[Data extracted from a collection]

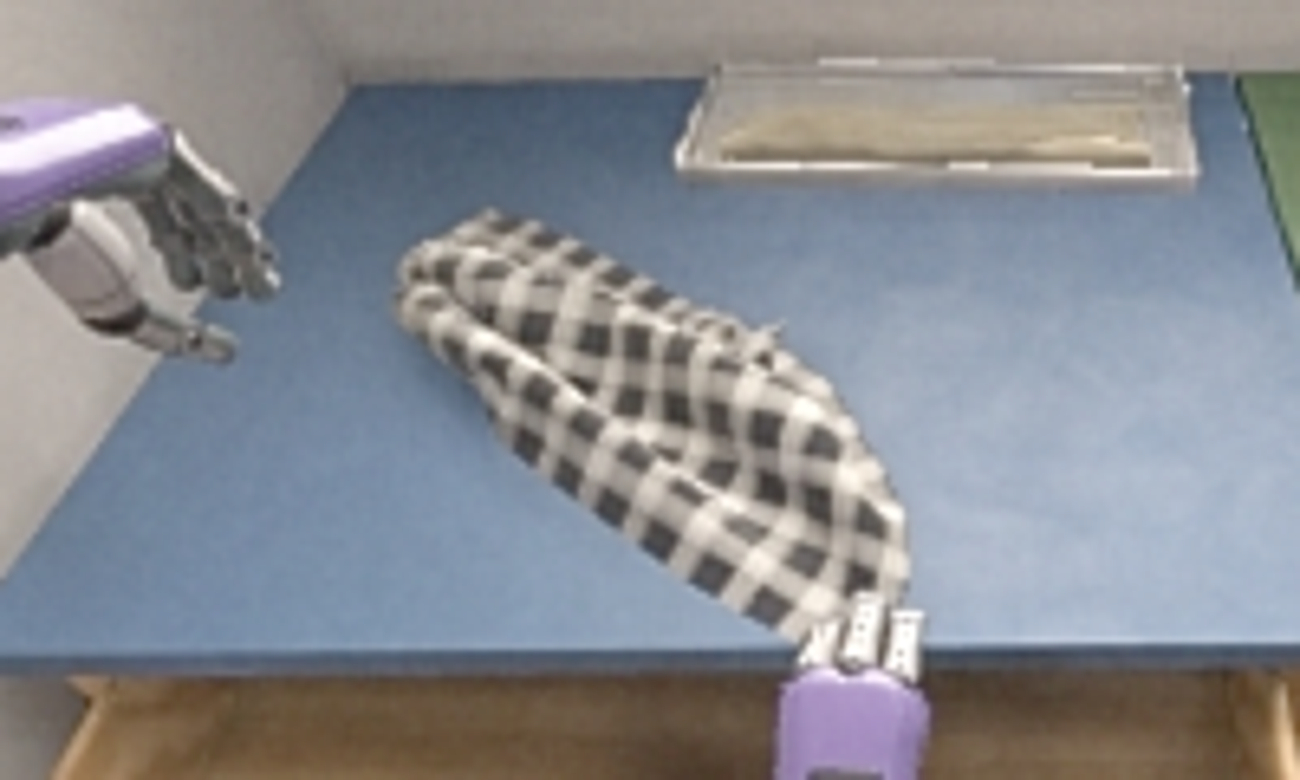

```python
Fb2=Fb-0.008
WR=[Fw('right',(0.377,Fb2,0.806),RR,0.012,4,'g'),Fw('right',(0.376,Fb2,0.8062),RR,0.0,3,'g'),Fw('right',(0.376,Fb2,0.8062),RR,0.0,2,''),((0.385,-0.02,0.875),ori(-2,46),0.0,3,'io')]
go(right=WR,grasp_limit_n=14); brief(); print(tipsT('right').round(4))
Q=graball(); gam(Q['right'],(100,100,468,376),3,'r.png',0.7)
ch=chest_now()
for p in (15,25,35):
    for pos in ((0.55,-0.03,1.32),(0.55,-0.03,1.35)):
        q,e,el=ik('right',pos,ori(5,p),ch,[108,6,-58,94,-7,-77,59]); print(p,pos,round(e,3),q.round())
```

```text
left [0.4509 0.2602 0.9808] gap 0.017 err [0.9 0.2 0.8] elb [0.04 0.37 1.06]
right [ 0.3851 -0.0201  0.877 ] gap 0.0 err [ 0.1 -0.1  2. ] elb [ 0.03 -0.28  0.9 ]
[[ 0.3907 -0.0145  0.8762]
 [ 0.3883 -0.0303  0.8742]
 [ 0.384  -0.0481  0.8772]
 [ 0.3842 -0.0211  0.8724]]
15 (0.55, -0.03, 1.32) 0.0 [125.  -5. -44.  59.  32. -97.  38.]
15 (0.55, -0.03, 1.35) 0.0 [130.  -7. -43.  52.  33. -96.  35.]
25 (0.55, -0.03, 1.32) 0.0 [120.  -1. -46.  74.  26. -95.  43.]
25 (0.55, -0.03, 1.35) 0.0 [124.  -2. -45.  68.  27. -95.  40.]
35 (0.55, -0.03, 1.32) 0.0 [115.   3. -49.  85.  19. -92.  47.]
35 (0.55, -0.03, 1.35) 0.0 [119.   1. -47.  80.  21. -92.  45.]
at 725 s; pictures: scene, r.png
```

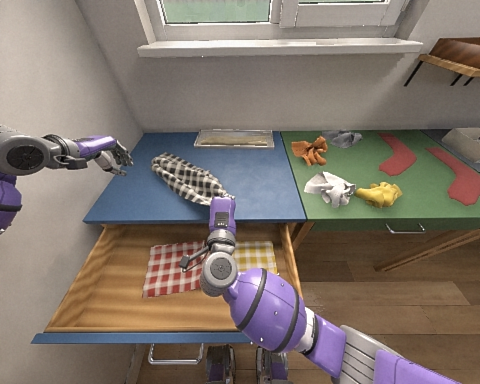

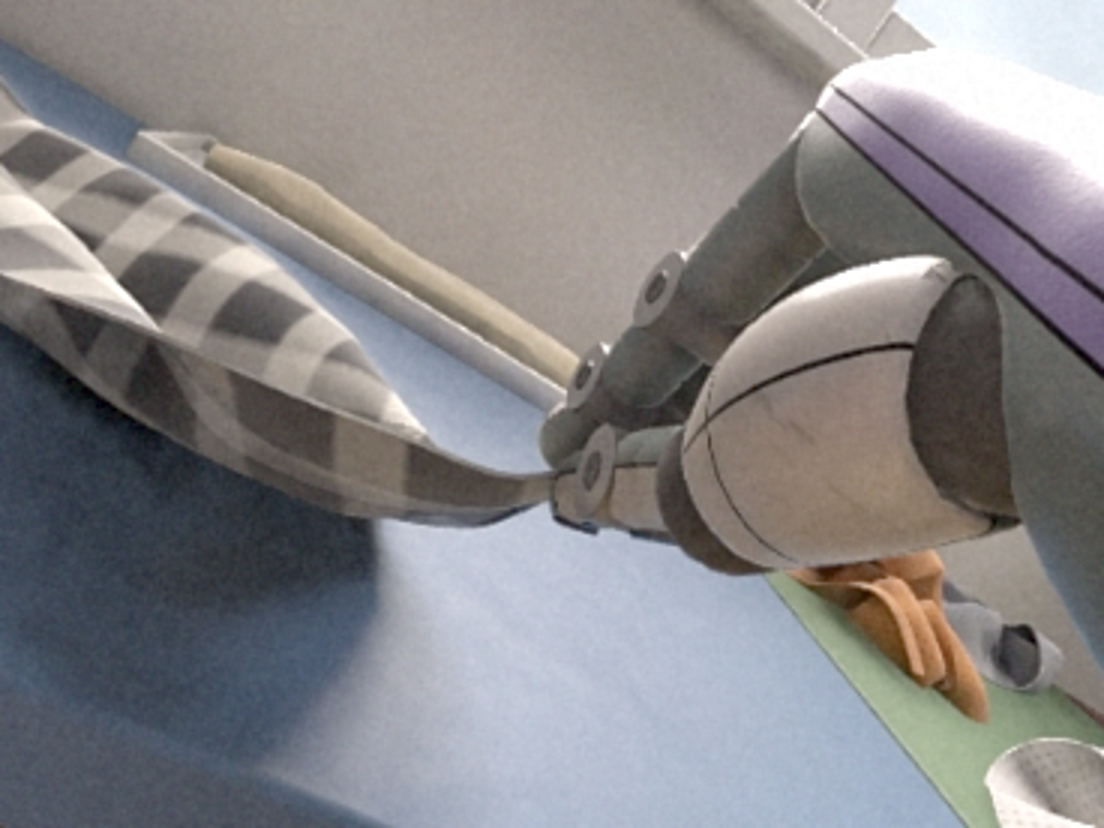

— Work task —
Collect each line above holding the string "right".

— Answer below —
WR=[Fw('right',(0.377,Fb2,0.806),RR,0.012,4,'g'),Fw('right',(0.376,Fb2,0.8062),RR,0.0,3,'g'),Fw('right',(0.376,Fb2,0.8062),RR,0.0,2,''),((0.385,-0.02,0.875),ori(-2,46),0.0,3,'io')]
go(right=WR,grasp_limit_n=14); brief(); print(tipsT('right').round(4))
Q=graball(); gam(Q['right'],(100,100,468,376),3,'r.png',0.7)
        q,e,el=ik('right',pos,ori(5,p),ch,[108,6,-58,94,-7,-77,59]); print(p,pos,round(e,3),q.round())
right [ 0.3851 -0.0201  0.877 ] gap 0.0 err [ 0.1 -0.1  2. ] elb [ 0.03 -0.28  0.9 ]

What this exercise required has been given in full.